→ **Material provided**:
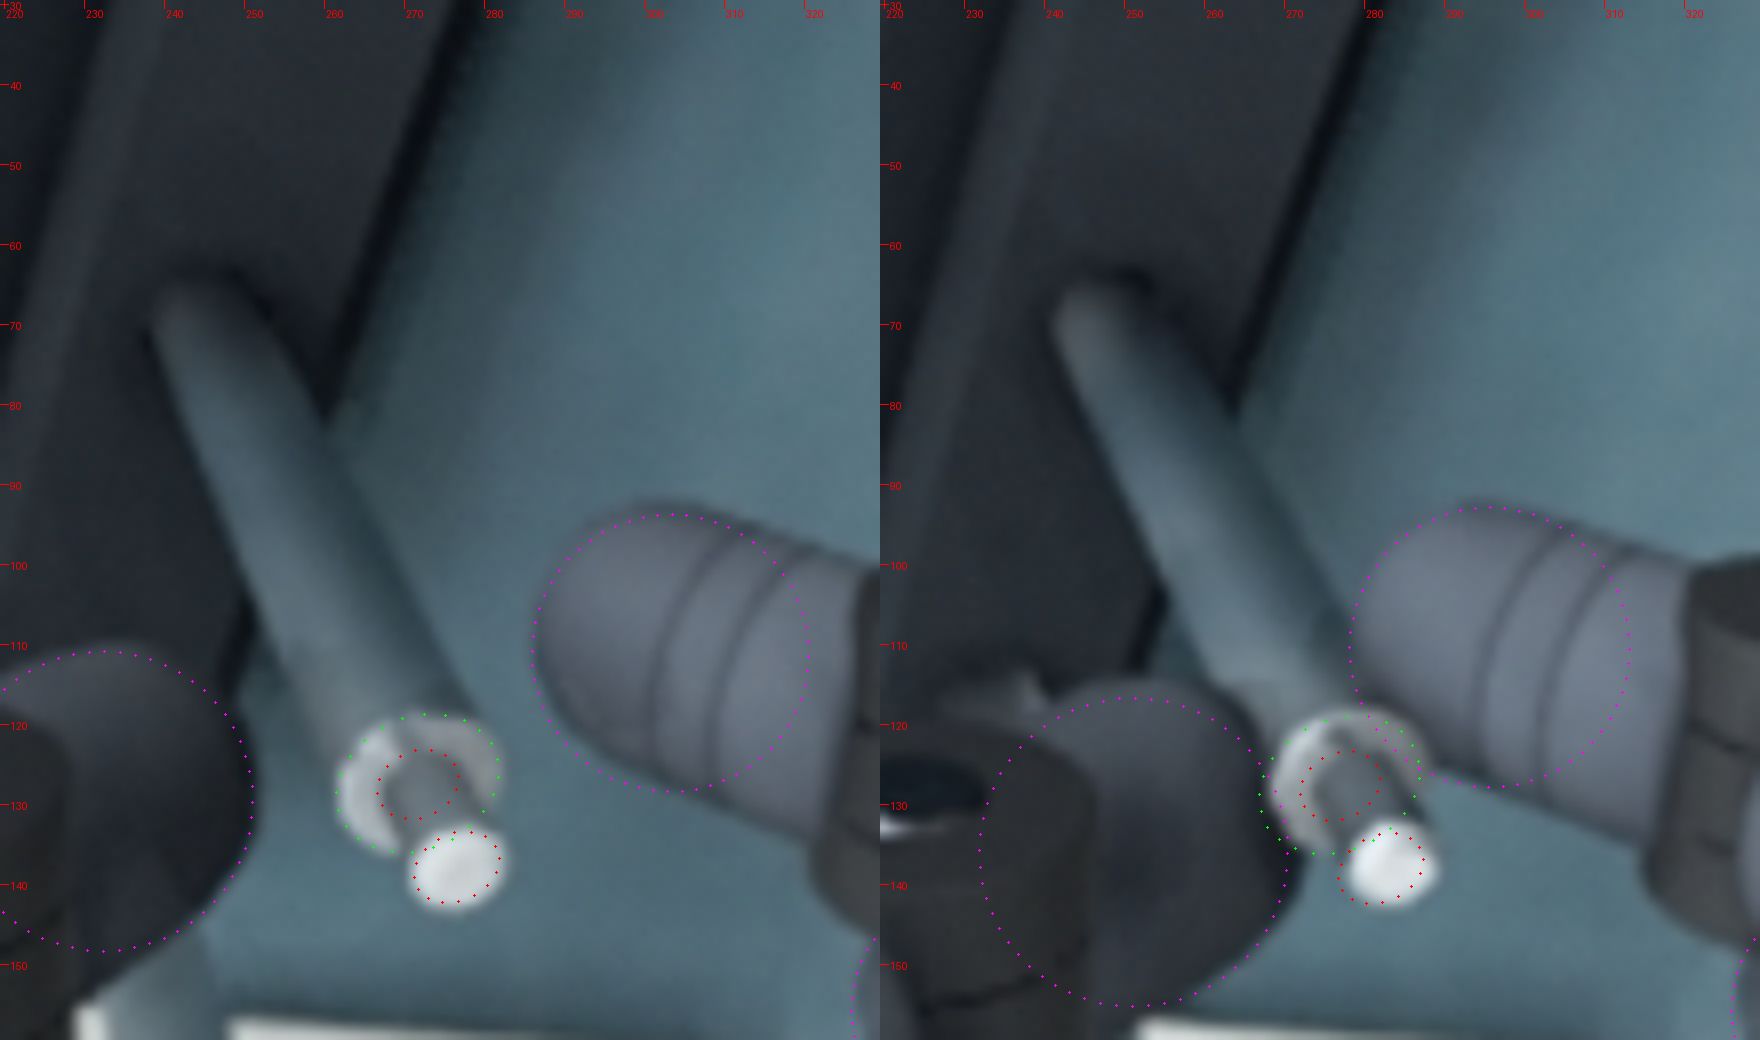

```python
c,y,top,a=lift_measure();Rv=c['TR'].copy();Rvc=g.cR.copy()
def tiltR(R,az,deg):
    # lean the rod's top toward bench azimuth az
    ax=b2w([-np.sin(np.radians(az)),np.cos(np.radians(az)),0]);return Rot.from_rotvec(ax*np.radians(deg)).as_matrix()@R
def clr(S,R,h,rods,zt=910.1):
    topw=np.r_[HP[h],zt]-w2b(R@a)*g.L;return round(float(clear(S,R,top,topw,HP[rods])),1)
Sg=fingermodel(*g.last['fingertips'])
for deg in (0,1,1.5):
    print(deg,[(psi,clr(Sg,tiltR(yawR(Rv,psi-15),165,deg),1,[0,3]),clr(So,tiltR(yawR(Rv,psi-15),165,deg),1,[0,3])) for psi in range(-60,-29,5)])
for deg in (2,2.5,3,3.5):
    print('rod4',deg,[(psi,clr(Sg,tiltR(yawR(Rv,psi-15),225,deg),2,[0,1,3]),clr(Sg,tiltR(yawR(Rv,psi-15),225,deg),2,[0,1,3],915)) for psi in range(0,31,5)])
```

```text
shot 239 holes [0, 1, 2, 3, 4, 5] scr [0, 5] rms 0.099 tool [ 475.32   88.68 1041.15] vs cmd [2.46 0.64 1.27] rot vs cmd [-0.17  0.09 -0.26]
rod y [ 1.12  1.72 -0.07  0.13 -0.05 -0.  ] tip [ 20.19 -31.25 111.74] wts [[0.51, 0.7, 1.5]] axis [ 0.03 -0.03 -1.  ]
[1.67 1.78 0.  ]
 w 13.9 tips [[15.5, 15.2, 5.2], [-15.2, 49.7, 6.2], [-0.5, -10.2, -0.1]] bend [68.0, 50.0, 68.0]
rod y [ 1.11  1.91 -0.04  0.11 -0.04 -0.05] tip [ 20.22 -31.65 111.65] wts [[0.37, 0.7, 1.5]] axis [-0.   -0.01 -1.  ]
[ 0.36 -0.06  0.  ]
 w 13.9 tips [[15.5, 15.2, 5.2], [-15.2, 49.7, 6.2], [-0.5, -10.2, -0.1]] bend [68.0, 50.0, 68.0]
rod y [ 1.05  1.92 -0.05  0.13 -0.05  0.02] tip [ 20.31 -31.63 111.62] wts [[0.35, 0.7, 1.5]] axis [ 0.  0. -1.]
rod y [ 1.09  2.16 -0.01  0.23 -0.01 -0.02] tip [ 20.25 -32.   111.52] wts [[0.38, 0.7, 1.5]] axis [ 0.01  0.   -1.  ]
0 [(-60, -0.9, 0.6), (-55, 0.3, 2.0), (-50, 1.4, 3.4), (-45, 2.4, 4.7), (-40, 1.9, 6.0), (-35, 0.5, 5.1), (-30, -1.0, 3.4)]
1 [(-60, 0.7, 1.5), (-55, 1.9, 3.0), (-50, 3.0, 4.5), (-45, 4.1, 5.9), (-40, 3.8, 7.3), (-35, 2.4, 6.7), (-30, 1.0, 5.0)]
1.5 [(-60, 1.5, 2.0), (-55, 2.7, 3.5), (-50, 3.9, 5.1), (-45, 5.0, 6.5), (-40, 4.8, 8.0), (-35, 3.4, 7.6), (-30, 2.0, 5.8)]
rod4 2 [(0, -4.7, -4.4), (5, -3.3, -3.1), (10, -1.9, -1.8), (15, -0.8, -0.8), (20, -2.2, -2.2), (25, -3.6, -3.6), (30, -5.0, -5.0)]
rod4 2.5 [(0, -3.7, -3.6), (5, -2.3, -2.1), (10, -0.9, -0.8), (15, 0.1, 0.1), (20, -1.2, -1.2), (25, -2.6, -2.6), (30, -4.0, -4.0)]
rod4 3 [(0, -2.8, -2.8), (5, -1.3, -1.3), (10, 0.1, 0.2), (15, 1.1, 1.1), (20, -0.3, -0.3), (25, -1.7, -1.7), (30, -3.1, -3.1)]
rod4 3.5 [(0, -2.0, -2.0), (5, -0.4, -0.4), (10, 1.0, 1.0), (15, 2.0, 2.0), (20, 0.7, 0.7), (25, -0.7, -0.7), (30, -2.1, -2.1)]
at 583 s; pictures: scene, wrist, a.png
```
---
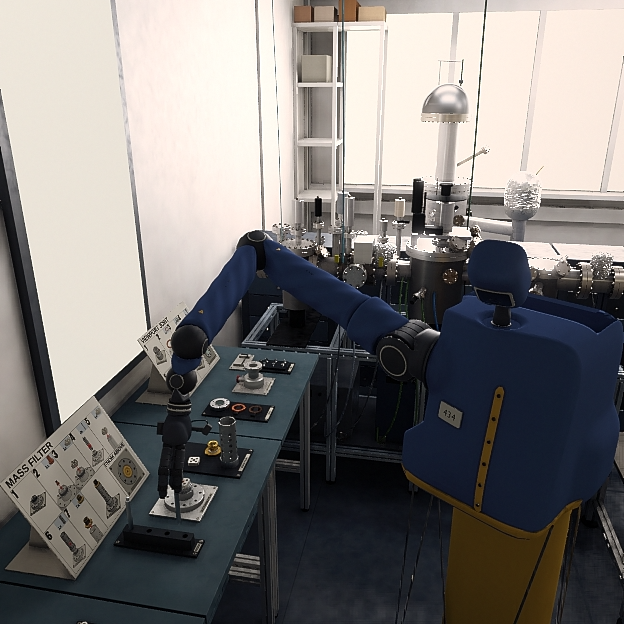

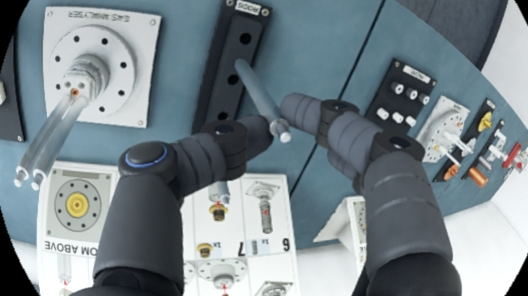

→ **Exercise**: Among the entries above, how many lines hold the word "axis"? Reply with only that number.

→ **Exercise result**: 4